Tra i numerosi cristiani cinesi che pagarono con la vita la fedeltà al Vangelo durante la rivolta dei Boxer, san Giovanni Wu Wenyin occupa un posto particolare perché era un semplice catechista laico. Non apparteneva al clero né a un istituto religioso: la sua missione consisteva nell'istruire i catecumeni, sostenere le comunità cristiane e trasmettere la fede in un territorio dove l'annuncio del cristianesimo era spesso ostacolato da forti tensioni sociali e politiche. Quando, nell'estate del 1900, la persecuzione raggiunse il suo culmine, gli fu offerta la possibilità di salvarsi rinnegando Cristo. Rifiutò, scegliendo la morte piuttosto che l'apostasia. La sua figura testimonia il ruolo decisivo svolto dai laici nell'evangelizzazione della Cina e ricorda come la santità possa maturare anche nell'esercizio quotidiano di un servizio silenzioso, reso con fedeltà fino al sacrificio estremo. 

Emblema: Palma del martirio, abiti tradizionali cinesi, talvolta il catechismo o la croce.

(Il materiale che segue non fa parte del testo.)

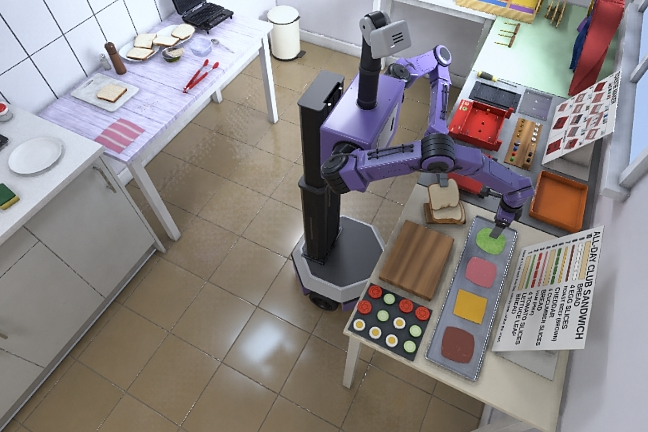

Martirologio Romano: Nella città di Yongnian nella provincia dello Hebei in Cina, san Giovanni Wu Wenyin, martire, che, catechista, nella persecuzione scatenata dai seguaci della setta dei Boxer, fu condannato a morte per essersi rifiutato di passare dalla dottrina cristiana al paganesimo.


La vita di Giovanni Wu Wenyin è poco documentata. Le fonti antiche conservano soltanto le notizie essenziali, circostanza comune a molti martiri cinesi dell'epoca. È probabile che appartenesse a una comunità cattolica ormai radicata da generazioni nell'Hebei, regione che, fin dal XVII secolo, aveva accolto numerosi missionari e dove si erano sviluppate fiorenti comunità cristiane.
La Cina della fine del XIX secolo attraversava una profonda crisi. Le sconfitte militari, l'ingerenza delle potenze straniere, la debolezza del governo imperiale e il crescente malcontento popolare alimentarono movimenti nazionalisti ostili agli occidentali e ai cristiani, spesso identificati come strumenti dell'influenza europea. 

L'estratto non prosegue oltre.